So a group of wires, that’s constantly stimulated (rote learning), forms its own clique of communication. This explains why newly qualified drivers find it difficult to listen to the stereo and drive at the same time, when experienced drivers can sing along too: over time, the pattern of driving is reinforced enough and eventually, it becomes automatic.

This brings us to the learning concepts of “logical pre-requisites” and “scaffolding”. If you’re allowing someone to learn how to boil an egg, you don’t miss out the logical pre-requisite of allowing the learner to learn how to light the gas or to control the electricity; you “scaffold” the learner to understand exactly how to get to the position of having an egg boiling in a pan, instead, by allowing them to learn the appropriate e-learning content for their cooker. 

This is despite the fact that, arguably, lighting gas and playing with electricity are engineering things and not cookery things at all. At the end of this article, I will argue that e-learning became irrelevant in the mid- to late nineties (certainly in business but not, necessarily in academia) and the point, above, that a system can present the learner with content appropriate to their circumstances is a fundamental plank of my argument, for your consideration, so please bear this in mind; if we’ve got to the point where an e-learning system can adapt to a learner’s position in the scheme of things, why can’t we ditch the e-learning and just get our day-to-day systems to respond in that way instead? Think about it. If your journey through your smart TV was constructed as an individual learning pathway, you would be able to use the thing, right off the bat and you would boggle at how your kids use it but they, too, would be able to use it off the bat – the thing would adapt to your respective states of learning.

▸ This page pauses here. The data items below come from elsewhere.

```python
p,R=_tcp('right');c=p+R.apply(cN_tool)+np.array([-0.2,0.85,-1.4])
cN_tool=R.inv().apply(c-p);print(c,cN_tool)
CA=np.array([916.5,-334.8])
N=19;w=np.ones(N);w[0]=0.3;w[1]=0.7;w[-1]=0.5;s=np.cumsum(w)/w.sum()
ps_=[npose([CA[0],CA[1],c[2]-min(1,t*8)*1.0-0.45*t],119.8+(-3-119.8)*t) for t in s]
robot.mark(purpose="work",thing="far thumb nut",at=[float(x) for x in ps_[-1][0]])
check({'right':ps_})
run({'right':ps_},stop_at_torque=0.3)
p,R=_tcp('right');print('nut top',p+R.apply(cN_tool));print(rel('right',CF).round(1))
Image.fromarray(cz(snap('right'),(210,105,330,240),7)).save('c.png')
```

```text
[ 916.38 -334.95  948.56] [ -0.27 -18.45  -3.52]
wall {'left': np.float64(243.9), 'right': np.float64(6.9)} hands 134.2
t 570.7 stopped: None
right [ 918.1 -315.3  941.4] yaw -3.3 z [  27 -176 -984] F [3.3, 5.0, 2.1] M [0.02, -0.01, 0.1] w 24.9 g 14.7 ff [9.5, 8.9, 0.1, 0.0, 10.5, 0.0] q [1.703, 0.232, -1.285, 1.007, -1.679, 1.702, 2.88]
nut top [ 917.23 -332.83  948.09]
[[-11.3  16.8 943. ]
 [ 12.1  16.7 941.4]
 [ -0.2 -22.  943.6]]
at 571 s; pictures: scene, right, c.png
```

The rate of travel, through the structure, shown here, ultimately depends on the mental velocity (i.e. speed and direction) of the individual – which also, conveniently, has that bell-shaped curve, mentioned above, and you may want to use this data upstream, for filtering out the potentially successful candidates – mainly by referring to and using your audience profile data (from step 3 in the Recipe) to elucidate who might be successful, by tweaking the questions that you ask up front.
The learner is building up a fractal (of closed areas of electrical resistance), in the structure of their brain, and so another rate-limiting factor to individual learning is the amount of logical pre-requisites and / or already ingrained bad habits that the learner has (the latter being part of the “direction” component of a learner’s velocity). So a “Three Mode” system is common in the e-learning industry: “Show me”, “Let me try” and “Test me”. 

“Show me” puts the e-learning in “playback” mode and you can opt to test the learner (or not) in this mode (purists would, for the data).

“Let me try” is generally the learner being presented with the situation that they would actually find, if doing the Course for real (though, with a different question set, maybe?). This enables the learner to test whether their fractal is complete. 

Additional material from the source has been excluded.